ROANOKE, Va. — Four years ago, fisheries biologists tried to convince Robert Wood that stocking with hybrid largemouths wasn’t the way to improve the bass fishery at Smith Mountain Lake.
“That wasn’t something that we were willing to invest limited resources on,” said Scott Smith with Virginia Department of Game and Inland Fisheries (VDGIF). “We said that the track record was dismal for improving a fishery by stocking, and we recommended habitat enhancement.”
But angler and Roanoke businessman Robert Wood persisted, volunteering to pay for the fish with his own money and donations if VDGIF would agree. Finally, the agency consented, deciding to treat three years of stocking 61,000 hybrid bass fingerlings as an experiment.
The bass that Wood and his supporters bought were “tiger bass,” offspring of “a special strain of aggressive northern bass and a pure strain of Florida bass that comes from a proven trophy line,” according to American Sport Fish (ASF) in Alabama, the only hatchery licensed to produce and sell the hybrid.
“In well managed lakes, they have consistently gained more than two pounds a year,” ASF added.
Four years haven’t been long enough for VDGIF to determine if the tiger bass are growing larger than Smith Mountain’s native fish. But preliminary findings have been impressive enough to convince the agency to invest manpower and financial resources in a multi-year stocking of tiger bass in Claytor, Anna, Chesdin and a reservoir yet to be determined, as well as Smith Mountain.
With fish identified by fin clips, biologist have found enough tiger bass remaining in Smith Mountain from earlier stockings “to encourage us to keep going,” Smith said.
“It’s a higher number than we expected it to be,” he added. “And we’ve seen a pretty substantial difference in growth rates. A 2-year-old stocked fish is the same size as a 3 1/2- to 4-year-old wild fish.

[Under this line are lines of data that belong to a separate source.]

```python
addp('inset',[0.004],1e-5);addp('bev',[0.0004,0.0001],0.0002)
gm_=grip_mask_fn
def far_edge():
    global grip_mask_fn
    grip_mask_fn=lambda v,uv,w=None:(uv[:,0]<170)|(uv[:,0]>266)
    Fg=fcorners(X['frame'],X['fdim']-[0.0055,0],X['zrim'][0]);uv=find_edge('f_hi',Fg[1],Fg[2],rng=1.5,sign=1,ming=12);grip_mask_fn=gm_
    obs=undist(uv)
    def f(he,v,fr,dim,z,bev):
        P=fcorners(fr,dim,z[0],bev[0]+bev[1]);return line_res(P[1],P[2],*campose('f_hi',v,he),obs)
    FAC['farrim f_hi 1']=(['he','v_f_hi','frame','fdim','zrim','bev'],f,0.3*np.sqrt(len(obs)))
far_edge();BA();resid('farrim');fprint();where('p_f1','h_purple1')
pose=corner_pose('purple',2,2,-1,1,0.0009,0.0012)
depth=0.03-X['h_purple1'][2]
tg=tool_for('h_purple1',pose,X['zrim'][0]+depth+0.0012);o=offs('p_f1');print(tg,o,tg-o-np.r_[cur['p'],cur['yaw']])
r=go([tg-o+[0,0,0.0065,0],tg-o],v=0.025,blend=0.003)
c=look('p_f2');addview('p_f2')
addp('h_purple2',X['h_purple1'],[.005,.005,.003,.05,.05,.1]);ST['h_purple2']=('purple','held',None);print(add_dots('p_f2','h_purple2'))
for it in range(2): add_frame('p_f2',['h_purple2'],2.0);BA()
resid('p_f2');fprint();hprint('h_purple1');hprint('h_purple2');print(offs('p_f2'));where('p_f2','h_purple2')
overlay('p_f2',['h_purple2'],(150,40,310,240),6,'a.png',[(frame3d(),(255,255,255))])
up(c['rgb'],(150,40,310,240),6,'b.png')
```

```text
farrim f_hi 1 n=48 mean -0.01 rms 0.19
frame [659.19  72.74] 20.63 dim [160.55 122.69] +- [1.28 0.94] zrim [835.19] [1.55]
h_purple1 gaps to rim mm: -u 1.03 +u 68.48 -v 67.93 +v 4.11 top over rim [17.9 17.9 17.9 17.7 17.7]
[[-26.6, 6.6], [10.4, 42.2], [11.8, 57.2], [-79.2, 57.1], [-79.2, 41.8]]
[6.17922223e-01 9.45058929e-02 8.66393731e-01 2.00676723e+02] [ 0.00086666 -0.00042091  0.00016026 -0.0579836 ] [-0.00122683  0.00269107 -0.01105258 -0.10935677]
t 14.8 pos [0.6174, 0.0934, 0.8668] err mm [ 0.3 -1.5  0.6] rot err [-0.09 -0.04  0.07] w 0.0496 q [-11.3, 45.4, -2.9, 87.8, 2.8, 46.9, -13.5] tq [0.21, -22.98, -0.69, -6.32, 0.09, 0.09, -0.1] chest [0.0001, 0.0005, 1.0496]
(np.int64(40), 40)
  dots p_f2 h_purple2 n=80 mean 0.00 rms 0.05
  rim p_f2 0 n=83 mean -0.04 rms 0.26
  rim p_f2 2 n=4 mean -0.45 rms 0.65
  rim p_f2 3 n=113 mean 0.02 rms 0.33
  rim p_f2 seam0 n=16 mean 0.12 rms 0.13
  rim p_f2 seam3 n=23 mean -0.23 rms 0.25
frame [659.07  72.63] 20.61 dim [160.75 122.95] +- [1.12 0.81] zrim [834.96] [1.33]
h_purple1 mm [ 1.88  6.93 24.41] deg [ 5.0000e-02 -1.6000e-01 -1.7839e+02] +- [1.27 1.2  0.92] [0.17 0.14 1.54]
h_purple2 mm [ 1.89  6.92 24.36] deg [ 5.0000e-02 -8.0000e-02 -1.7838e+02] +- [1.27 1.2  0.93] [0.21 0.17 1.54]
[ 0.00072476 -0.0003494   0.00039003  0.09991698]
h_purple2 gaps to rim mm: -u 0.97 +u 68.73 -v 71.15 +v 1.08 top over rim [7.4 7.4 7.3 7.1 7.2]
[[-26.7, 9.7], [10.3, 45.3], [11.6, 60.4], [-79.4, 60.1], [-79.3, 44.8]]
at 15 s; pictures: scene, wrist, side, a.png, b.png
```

“But whether they will get bigger overall remains to be seen,” the biologist said. “It might turn out that these fish are just growing faster, but not bigger. It will be three or four more years before we get good information on that from Smith Mountain Lake.”

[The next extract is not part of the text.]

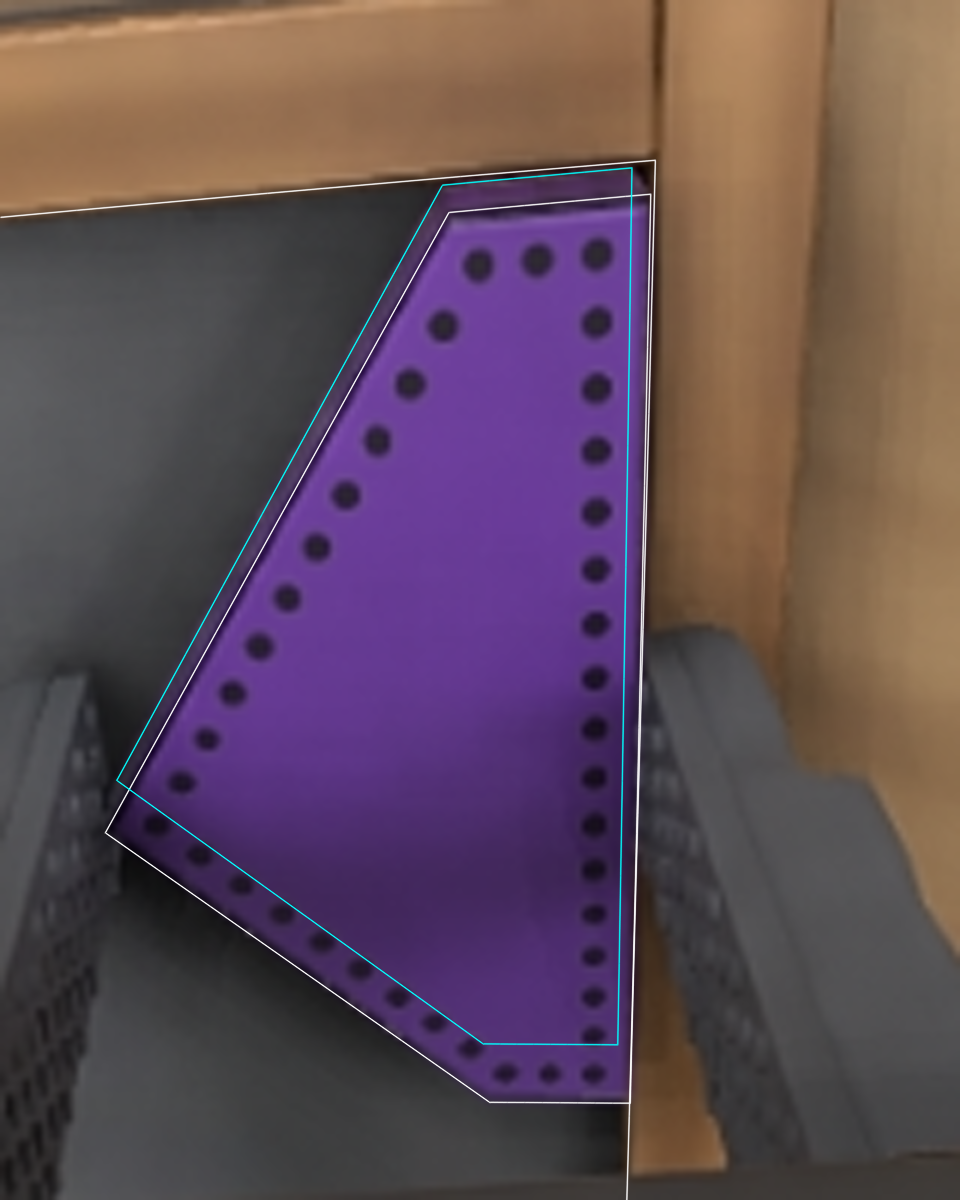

Smith emphasized that Virginia already has quality bass fisheries in most of its large reservoirs. “When we sample (by electrofishing), we can fill a boat with 4-pounders,” he pointed out. “But the one problem is that we rarely see a fish over 6 pounds.”
The biologist explained that 8- to 10-year-old fish often weigh just 4 to 5 pounds, adding that adequate forage doesn’t seem to be the limiting issue.
“Potentially, this (stocking tiger bass) is a way to get some bigger fish,” he said. “We’re not expecting 15-pounders. We’re still limited by the systems. But we’re hoping that we might get 8- or 9-pound bass on the top end, and that will be worth it. There’s a substantial difference between a 6-pound fish and an 8-pound fish.”
The strategy consists of five years of limited stocking and monitoring and five years of follow-up monitoring.
“This is an add-on, enhancing an existing fishery,” Smith said. “We’d still have largemouth fisheries if we didn’t stock, and we don’t have the facilities to raise these fish. So we have to purchase them, and we have to do this at a fairly low stocking rate.
“But we’re not trying to change catch rates and numbers,” he added. “We’re hoping to see larger bass.”
For example, 25,000 to 75,000 will be stocked annually in Smith Mountain and 4,000 to 12,000 in Claytor.
Strictly speaking, those introductions will not “pollute” the existing gene pool of Virginia’s bass fisheries either. “It is my understanding that most of those populations are already some form of intergrade, having both northern largemouth and Florida bass genes,” said B.A.S.S National Conservation Director Gene Gilliland.
As far as determining the success of the program, tournament anglers will provide critical assistance. That’s because typically larger bass are weighed in during competitions than are collected in sampling.
“What we want to find out is if it works, and, if so, where it works and why and are there any difference in how it works in different places,” Smith said. “It if does work, then we will a have tool to potentially make a big difference for our reservoir bass fisheries.”